Orphelin shrugged. “It was his popularity that most offended me. I was a material phenomenologist. So while Gregorian could freely discuss what he was learning, my education was very strictly controlled, and I wasn’t allowed to take any of it out of class. What status I had in student circles came from my having studied under a pharmacienne before I came to Laputa. Oh, I was their trained ape all right! Dressed all in black with saltmouse skulls and feather fetishes hung on the fringes. I played suicide not so much for the prestige of winning, but to brush fingertips against death — morbid shock was much more common than anyone ever let on. I made dark hints that I won because I had occult powers. And Gregorian burst out laughing at the sight of me! Did you ever play suicide?”
The bureaucrat hesitated. “Once. . . I was young.”

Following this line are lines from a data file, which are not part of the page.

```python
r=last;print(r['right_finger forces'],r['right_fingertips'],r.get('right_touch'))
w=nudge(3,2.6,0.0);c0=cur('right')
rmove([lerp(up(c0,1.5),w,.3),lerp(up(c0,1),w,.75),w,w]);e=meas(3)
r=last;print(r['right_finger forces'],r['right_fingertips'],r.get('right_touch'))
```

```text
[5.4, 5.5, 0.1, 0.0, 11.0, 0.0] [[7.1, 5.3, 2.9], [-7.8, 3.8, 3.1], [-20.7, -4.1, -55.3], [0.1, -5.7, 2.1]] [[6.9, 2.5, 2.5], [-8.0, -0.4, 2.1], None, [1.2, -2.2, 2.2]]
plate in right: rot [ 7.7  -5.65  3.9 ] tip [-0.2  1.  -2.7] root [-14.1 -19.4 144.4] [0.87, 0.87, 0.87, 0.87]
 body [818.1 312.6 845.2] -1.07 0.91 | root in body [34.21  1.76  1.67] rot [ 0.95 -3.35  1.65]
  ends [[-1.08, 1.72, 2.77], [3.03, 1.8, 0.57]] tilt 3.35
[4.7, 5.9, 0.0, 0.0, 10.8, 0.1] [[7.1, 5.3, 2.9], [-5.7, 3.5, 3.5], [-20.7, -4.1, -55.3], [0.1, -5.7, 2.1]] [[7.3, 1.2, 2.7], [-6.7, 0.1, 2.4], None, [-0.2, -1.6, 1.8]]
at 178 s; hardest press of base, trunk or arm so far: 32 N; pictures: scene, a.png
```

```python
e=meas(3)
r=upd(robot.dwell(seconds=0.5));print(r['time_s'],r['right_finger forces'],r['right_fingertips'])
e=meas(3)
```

“Then I don’t have to tell you that it’s a rigged game. Anyone foolish enough to play by the rules is going to lose. I had mastered the standard means of cheating — tapping in extra data sources, relaying your opponent’s signal through a millisecond-delay circuit, all the usual — and enjoyed a local reputation as a mind warrior. But Gregorian beat me three times running. I had a mistress, an Inner Circle bitch with those aristocratic near-abstract features that take three generations of intensive gene reworking to achieve. He humiliated me in front of her and his father and what few friends I had.”
“You met his father? What was he like?”
“I have no idea. It was edited out before we left the halls. His father was somebody important who couldn’t afford to be connected with the games. All I remember of him was that he was there.

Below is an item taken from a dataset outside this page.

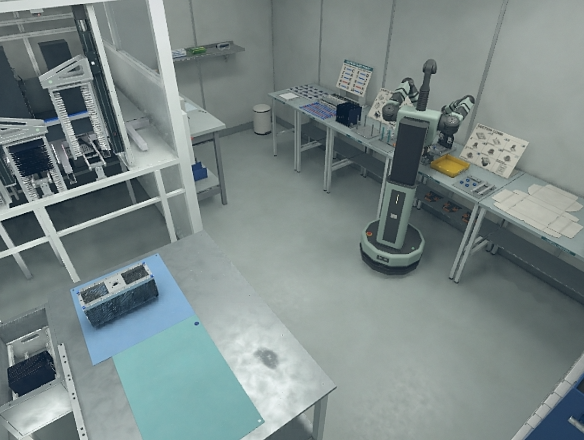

“A year later I returned home to the Tidewater with Gregorian beside me. We shared a room at my parents’ hotel as if we were close friends. By then, antipathy had blossomed into hatred. We’d agreed to have a wizard’s duel — three questions each, winner take all.

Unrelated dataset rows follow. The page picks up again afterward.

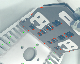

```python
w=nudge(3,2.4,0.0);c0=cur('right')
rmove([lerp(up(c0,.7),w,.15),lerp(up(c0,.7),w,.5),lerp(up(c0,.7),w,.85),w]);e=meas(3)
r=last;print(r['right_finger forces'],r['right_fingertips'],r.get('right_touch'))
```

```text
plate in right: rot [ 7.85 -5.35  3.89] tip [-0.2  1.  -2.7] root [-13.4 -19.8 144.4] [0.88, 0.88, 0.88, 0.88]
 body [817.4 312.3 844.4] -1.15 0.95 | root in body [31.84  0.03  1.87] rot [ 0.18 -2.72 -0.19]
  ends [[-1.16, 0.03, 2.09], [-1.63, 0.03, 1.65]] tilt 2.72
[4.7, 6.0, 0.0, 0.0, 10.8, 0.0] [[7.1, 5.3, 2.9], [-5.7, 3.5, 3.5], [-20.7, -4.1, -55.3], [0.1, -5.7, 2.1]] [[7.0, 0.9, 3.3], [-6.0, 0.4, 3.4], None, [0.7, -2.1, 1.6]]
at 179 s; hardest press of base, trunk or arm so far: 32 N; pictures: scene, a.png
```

“The night we went in search of the maddrake root was wet and starless. We dug by the paupers’ boneyard, where we would not be disturbed. Gregorian straightened first, hands all mud. I have it, he said. He snapped the root in two and held it to my nose. Maddrake has a distinctive odor. It was only after I had swallowed my half that — that smile of his! — it occurred to me that he might have rubbed his hands with maddrake sap and offered instead the halfaman root, which is a close cousin but can be counteracted with a simple antidote. Too late. I had to trust him. We waited until the trees burned green to their cores and the wind spoke. Let us begin, I said.
“Gregorian leaped up and walked through the bones with his arms out, making the skeletons rattle. They were not well maintained, of course. The paint was faded, and half the bones had fallen to the ground so that we trod them underfoot. The death-forces flowed up from them and crawled under my skin, and that made me bold. I felt strong with death. Turn and face me, I commanded. Or are you afraid?